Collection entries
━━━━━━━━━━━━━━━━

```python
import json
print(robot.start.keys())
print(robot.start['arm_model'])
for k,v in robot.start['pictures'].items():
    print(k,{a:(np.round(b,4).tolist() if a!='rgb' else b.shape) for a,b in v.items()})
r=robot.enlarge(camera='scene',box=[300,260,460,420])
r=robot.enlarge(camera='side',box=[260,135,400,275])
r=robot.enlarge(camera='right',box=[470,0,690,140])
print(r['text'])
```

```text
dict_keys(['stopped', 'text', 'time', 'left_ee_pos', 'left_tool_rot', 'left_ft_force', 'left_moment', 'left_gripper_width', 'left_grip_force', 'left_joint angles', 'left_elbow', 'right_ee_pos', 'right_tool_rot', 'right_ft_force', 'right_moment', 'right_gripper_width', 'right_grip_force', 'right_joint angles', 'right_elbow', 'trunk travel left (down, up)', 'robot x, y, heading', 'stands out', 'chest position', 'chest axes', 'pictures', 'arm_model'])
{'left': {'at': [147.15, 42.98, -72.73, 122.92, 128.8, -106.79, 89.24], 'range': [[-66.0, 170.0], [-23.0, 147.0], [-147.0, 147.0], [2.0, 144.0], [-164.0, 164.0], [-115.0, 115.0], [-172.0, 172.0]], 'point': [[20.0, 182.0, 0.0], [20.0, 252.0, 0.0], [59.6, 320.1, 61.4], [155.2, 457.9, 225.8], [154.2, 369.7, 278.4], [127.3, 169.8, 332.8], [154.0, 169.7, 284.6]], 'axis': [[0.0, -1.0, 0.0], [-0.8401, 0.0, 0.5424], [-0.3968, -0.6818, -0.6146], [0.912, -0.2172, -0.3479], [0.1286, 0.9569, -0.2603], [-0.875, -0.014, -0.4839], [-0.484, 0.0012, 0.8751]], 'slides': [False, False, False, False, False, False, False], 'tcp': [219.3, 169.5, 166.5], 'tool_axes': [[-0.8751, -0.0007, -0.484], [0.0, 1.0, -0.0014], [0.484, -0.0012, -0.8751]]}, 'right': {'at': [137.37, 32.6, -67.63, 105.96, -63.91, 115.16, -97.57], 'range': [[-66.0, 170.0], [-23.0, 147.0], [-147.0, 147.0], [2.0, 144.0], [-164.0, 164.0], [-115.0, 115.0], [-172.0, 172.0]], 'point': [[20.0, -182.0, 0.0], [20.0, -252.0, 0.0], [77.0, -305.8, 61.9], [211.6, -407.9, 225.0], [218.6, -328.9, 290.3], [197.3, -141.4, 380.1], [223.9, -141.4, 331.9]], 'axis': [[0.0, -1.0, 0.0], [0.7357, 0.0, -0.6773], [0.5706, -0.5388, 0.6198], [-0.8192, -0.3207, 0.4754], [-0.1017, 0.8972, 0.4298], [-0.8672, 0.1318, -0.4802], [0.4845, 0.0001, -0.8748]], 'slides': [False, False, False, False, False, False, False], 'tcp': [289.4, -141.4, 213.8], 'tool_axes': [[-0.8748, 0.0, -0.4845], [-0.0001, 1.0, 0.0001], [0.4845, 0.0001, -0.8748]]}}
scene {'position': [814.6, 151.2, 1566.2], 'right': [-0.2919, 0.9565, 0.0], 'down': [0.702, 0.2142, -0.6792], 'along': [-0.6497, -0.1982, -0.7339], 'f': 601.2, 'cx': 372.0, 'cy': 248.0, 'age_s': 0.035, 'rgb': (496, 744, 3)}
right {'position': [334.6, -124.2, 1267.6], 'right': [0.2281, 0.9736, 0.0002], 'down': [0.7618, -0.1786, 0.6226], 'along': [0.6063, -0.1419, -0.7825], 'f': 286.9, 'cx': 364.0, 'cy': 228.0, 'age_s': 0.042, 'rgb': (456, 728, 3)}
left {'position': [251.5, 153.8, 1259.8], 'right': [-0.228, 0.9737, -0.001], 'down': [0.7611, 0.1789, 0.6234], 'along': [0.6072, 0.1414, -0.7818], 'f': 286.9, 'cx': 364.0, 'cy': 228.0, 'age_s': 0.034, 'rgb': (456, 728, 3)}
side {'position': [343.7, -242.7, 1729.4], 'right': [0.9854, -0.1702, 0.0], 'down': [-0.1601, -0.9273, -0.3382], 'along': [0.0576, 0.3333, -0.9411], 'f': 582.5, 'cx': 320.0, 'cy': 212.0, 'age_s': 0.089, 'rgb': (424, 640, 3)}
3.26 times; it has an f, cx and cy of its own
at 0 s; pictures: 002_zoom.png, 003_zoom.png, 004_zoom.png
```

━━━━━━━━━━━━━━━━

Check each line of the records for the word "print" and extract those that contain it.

print(robot.start.keys())
print(robot.start['arm_model'])
    print(k,{a:(np.round(b,4).tolist() if a!='rgb' else b.shape) for a,b in v.items()})
print(r['text'])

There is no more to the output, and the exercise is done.